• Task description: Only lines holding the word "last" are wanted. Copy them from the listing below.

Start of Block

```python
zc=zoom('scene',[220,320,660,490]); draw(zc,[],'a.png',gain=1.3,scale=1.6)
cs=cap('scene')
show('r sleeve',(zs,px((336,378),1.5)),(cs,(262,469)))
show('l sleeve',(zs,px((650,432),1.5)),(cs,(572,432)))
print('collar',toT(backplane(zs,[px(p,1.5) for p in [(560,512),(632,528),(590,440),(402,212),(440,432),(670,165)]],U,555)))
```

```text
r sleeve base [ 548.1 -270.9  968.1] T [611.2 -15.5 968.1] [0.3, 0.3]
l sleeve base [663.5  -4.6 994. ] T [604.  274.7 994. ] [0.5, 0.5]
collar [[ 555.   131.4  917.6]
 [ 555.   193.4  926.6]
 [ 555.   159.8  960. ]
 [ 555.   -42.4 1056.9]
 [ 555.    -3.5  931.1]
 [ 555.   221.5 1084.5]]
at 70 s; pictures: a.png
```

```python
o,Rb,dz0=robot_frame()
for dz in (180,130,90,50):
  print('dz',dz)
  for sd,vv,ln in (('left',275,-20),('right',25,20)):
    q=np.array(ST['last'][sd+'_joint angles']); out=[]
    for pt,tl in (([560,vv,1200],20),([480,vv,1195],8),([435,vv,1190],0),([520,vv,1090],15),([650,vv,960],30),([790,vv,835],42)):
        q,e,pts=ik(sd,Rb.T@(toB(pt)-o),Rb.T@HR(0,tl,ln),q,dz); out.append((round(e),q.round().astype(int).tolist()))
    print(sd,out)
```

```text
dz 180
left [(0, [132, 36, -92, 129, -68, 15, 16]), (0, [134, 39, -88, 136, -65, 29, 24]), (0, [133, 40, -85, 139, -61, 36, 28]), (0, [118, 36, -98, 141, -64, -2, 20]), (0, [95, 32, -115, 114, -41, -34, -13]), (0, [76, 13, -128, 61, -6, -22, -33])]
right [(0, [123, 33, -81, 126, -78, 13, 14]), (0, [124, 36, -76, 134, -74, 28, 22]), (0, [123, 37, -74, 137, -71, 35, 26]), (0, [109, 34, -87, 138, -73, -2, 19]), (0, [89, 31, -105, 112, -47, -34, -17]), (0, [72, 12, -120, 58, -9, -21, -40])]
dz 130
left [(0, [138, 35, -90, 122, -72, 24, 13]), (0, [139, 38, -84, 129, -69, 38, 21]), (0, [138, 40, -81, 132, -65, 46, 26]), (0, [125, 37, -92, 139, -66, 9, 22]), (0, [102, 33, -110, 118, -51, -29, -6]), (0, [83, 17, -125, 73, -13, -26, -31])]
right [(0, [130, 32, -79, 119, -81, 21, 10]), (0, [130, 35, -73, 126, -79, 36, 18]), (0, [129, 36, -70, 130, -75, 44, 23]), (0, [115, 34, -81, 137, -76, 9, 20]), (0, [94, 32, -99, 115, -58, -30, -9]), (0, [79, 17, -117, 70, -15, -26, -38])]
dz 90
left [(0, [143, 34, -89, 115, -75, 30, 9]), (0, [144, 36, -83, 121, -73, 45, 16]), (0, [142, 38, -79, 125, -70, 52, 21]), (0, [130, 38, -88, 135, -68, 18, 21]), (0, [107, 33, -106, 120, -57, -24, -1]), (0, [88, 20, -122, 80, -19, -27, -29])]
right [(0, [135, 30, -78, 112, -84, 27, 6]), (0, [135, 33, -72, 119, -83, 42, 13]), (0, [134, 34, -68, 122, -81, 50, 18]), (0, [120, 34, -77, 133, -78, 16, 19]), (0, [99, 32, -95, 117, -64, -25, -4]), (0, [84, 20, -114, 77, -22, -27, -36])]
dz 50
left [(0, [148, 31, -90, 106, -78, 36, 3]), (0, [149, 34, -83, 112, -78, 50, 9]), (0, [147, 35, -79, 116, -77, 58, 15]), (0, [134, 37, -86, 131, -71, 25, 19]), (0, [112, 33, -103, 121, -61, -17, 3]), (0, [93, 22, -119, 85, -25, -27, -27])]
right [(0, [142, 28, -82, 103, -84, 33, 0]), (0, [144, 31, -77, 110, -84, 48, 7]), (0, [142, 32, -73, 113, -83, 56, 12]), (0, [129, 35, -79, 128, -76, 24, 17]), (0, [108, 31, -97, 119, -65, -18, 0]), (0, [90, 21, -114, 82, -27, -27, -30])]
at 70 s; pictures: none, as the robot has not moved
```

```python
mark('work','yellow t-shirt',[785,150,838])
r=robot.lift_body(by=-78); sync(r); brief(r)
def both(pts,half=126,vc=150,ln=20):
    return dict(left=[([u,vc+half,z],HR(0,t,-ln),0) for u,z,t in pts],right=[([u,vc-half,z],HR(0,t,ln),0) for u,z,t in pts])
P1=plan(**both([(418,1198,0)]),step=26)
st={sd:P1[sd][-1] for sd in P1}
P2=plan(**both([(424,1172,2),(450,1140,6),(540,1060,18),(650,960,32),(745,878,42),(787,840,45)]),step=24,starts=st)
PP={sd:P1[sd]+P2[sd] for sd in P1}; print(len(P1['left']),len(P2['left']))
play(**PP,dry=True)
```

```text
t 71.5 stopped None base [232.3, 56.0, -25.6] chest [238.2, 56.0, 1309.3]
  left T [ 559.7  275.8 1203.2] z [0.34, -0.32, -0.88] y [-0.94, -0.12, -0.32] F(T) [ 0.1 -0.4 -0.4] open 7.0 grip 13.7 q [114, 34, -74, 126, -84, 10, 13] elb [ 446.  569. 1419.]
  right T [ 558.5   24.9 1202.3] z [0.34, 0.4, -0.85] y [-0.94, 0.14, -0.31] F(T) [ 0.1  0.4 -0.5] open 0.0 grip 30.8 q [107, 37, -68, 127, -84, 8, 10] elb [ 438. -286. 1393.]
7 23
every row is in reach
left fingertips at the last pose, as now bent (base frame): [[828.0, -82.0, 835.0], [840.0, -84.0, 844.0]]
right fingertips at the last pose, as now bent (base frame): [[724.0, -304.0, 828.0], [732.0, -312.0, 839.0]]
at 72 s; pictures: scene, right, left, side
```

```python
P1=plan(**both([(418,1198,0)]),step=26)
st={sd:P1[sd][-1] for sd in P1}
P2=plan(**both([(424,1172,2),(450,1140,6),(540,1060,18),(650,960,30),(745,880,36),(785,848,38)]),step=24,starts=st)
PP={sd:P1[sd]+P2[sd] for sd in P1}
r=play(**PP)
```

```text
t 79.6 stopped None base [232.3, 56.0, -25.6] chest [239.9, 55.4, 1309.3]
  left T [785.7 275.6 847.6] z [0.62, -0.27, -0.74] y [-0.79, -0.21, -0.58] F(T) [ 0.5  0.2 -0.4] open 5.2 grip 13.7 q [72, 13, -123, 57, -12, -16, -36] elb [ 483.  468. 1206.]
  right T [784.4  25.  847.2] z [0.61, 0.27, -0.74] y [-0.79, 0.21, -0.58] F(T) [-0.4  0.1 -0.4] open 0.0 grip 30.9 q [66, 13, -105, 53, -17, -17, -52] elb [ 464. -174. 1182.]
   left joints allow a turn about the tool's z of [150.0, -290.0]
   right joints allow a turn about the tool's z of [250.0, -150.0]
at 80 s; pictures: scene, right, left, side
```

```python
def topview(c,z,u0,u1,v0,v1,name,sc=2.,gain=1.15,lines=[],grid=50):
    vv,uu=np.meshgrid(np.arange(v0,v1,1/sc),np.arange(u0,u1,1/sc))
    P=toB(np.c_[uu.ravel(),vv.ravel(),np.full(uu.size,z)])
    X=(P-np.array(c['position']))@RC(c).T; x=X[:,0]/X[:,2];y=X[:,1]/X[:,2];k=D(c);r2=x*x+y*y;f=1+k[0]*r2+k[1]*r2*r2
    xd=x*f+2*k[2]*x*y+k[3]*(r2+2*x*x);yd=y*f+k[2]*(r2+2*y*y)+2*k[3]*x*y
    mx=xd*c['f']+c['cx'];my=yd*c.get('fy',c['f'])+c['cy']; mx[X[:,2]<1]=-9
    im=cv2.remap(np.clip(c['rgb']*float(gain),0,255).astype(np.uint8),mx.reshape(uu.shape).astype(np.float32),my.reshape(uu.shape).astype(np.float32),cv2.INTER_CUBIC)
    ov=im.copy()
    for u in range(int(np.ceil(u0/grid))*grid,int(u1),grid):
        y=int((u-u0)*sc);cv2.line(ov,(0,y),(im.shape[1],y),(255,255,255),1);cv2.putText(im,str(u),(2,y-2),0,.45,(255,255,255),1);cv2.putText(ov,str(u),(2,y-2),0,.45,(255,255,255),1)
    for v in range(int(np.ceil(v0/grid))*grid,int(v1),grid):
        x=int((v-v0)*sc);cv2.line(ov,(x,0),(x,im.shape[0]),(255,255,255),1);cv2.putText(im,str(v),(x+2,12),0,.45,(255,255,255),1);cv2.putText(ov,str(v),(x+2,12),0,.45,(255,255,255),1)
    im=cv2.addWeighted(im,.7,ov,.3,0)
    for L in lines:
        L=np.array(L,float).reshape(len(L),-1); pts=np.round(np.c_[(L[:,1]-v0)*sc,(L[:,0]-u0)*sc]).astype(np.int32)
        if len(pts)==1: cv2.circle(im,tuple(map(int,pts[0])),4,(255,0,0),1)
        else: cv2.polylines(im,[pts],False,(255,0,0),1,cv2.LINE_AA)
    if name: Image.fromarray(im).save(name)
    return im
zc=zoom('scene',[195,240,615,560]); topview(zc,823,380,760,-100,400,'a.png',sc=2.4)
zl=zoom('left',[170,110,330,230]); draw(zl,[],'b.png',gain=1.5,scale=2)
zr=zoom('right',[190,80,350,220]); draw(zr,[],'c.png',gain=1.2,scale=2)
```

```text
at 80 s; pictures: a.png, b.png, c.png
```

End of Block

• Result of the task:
    q=np.array(ST['last'][sd+'_joint angles']); out=[]
left fingertips at the last pose, as now bent (base frame): [[828.0, -82.0, 835.0], [840.0, -84.0, 844.0]]
right fingertips at the last pose, as now bent (base frame): [[724.0, -304.0, 828.0], [732.0, -312.0, 839.0]]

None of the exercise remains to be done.